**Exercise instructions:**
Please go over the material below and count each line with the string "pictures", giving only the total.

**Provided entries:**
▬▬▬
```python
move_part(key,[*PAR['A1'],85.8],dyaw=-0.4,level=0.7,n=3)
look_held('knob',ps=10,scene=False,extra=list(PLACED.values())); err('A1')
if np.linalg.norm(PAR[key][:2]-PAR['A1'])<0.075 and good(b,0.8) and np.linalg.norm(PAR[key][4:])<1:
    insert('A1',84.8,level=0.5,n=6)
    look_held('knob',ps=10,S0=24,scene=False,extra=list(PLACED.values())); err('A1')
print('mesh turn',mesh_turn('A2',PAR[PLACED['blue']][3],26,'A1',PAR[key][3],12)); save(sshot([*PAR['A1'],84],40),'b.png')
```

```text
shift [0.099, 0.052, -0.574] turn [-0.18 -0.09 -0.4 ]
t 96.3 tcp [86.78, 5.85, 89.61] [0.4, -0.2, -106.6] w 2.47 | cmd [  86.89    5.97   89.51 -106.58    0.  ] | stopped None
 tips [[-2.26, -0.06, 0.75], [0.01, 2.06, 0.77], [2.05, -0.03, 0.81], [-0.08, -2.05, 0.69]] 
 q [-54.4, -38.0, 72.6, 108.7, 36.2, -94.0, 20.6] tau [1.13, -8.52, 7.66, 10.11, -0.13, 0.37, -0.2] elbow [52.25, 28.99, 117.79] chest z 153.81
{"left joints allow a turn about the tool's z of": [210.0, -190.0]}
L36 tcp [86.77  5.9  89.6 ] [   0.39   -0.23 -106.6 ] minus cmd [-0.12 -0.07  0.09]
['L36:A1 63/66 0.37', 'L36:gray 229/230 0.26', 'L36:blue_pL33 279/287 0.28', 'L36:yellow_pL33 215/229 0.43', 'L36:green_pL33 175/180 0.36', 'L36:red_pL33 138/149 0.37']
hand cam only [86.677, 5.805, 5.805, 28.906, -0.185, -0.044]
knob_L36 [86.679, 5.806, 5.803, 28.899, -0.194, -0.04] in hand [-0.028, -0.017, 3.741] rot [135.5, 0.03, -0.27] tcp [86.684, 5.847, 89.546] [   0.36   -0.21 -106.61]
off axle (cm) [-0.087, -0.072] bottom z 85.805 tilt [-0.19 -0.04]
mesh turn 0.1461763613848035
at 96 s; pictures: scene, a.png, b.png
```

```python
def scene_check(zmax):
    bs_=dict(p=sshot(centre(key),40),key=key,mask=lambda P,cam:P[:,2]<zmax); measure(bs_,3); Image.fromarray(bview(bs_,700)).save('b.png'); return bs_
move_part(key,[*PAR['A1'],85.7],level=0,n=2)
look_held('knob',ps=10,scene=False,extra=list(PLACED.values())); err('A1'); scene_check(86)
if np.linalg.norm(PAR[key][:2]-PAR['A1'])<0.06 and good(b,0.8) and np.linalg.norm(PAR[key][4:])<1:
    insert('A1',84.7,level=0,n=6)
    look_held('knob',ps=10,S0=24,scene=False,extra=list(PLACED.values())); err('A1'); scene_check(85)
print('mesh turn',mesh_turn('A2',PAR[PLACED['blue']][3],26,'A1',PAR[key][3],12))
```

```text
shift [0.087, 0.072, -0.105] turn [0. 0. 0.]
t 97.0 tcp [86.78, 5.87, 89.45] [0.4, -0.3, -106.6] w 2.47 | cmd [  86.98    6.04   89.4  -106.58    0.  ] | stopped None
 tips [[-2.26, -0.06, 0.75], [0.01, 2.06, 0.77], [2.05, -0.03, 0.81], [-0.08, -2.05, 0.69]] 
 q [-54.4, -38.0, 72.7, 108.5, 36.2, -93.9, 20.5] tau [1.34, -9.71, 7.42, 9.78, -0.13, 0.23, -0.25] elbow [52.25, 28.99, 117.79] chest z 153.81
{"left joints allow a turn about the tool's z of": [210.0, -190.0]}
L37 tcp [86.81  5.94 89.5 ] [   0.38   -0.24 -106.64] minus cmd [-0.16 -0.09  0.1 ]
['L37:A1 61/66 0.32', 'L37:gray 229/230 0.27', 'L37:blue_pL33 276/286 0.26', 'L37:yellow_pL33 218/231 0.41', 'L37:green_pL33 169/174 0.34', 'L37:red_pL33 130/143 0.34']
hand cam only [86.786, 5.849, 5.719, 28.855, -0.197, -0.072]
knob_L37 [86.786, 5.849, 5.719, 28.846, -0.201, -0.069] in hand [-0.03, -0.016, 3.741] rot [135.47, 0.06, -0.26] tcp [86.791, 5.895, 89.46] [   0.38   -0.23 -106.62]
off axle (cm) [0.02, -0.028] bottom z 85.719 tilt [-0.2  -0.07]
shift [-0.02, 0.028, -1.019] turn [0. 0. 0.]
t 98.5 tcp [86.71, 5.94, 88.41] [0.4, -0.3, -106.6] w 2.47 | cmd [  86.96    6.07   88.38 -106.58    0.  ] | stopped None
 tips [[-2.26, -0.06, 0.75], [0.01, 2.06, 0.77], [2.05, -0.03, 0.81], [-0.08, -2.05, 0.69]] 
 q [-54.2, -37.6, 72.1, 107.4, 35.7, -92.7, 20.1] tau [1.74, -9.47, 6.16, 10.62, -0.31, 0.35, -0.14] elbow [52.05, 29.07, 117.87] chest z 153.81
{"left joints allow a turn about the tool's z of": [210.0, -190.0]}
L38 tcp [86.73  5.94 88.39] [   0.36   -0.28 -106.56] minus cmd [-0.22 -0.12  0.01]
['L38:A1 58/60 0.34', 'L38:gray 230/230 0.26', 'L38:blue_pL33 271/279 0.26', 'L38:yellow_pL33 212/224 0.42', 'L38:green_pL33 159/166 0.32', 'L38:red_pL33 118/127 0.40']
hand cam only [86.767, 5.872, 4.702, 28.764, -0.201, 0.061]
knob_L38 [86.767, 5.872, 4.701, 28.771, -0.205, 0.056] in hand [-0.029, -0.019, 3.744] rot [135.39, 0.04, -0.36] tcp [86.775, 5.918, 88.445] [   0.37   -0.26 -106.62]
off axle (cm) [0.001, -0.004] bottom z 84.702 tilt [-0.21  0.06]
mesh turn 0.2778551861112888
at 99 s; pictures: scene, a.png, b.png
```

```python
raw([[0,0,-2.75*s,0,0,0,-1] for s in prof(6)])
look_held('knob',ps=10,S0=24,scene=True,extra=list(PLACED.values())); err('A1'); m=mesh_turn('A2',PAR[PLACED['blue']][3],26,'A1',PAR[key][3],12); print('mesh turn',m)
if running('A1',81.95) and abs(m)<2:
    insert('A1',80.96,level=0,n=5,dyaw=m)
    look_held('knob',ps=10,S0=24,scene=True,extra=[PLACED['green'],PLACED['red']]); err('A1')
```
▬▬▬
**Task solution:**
2